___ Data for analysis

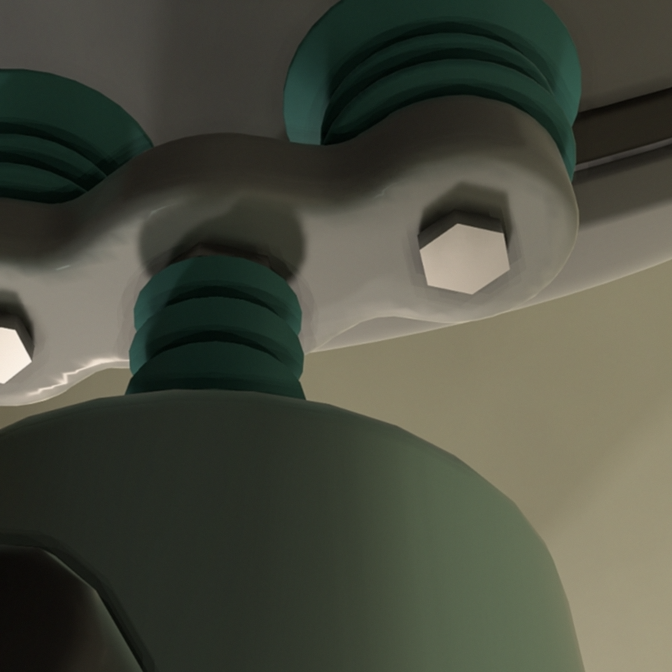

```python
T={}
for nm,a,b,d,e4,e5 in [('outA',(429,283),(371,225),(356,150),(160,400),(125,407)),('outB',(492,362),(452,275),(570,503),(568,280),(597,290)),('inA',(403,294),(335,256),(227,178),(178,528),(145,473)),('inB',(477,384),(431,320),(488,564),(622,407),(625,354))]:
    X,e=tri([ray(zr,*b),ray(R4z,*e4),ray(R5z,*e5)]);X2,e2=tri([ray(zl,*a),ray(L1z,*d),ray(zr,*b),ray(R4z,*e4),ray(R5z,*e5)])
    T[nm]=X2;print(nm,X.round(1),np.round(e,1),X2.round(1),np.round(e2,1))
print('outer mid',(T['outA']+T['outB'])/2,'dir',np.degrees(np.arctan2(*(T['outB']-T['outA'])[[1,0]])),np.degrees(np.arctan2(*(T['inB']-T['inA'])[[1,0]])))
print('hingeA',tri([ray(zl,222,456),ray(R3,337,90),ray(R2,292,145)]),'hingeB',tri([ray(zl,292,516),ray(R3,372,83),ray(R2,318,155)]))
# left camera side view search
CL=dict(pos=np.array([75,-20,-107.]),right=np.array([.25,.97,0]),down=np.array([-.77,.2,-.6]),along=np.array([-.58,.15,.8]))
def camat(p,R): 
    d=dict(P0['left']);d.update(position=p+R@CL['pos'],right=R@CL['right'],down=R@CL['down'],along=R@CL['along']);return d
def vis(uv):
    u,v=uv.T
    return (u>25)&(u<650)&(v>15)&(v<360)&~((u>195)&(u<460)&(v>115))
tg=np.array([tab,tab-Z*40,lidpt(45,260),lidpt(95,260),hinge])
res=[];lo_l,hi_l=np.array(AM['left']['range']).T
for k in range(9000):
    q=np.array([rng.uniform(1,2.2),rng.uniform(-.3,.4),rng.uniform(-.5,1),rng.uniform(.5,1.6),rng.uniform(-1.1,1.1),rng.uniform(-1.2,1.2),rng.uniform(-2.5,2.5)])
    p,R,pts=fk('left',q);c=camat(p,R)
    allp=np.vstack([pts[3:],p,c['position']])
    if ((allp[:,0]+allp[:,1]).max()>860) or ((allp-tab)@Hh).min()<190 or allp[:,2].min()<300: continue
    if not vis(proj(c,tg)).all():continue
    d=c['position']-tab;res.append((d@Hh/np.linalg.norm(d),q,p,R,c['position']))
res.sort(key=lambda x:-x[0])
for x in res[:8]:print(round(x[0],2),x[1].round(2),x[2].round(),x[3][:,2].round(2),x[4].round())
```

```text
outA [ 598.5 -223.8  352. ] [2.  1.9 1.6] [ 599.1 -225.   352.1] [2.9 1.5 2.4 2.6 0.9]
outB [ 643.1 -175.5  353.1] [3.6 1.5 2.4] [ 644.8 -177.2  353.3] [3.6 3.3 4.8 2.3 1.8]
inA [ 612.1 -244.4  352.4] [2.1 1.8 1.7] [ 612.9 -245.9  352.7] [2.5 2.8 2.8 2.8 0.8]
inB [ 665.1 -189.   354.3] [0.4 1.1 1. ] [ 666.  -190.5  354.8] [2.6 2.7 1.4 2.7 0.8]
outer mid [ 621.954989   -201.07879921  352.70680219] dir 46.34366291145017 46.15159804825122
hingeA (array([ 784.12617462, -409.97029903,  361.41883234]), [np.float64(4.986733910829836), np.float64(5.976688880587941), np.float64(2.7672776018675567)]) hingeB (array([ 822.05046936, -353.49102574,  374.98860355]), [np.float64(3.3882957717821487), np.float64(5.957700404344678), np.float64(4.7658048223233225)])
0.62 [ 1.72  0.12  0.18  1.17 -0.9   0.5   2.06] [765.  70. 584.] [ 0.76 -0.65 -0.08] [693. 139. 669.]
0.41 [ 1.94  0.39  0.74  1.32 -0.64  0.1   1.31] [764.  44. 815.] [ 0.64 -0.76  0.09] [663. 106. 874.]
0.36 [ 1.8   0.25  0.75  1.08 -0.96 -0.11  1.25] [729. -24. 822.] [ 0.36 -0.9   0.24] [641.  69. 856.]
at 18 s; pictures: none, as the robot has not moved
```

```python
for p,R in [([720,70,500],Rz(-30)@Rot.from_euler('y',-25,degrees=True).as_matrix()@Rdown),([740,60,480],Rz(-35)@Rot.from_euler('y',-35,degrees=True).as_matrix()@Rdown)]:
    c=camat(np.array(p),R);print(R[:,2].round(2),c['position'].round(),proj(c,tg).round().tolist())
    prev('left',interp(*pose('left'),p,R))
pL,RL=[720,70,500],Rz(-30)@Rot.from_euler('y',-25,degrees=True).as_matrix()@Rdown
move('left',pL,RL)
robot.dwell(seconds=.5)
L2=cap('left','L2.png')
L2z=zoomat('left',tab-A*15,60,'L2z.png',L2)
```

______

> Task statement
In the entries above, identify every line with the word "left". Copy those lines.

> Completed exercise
# left camera side view search
    d=dict(P0['left']);d.update(position=p+R@CL['pos'],right=R@CL['right'],down=R@CL['down'],along=R@CL['along']);return d
res=[];lo_l,hi_l=np.array(AM['left']['range']).T
    p,R,pts=fk('left',q);c=camat(p,R)
    prev('left',interp(*pose('left'),p,R))
move('left',pL,RL)
L2=cap('left','L2.png')
L2z=zoomat('left',tab-A*15,60,'L2z.png',L2)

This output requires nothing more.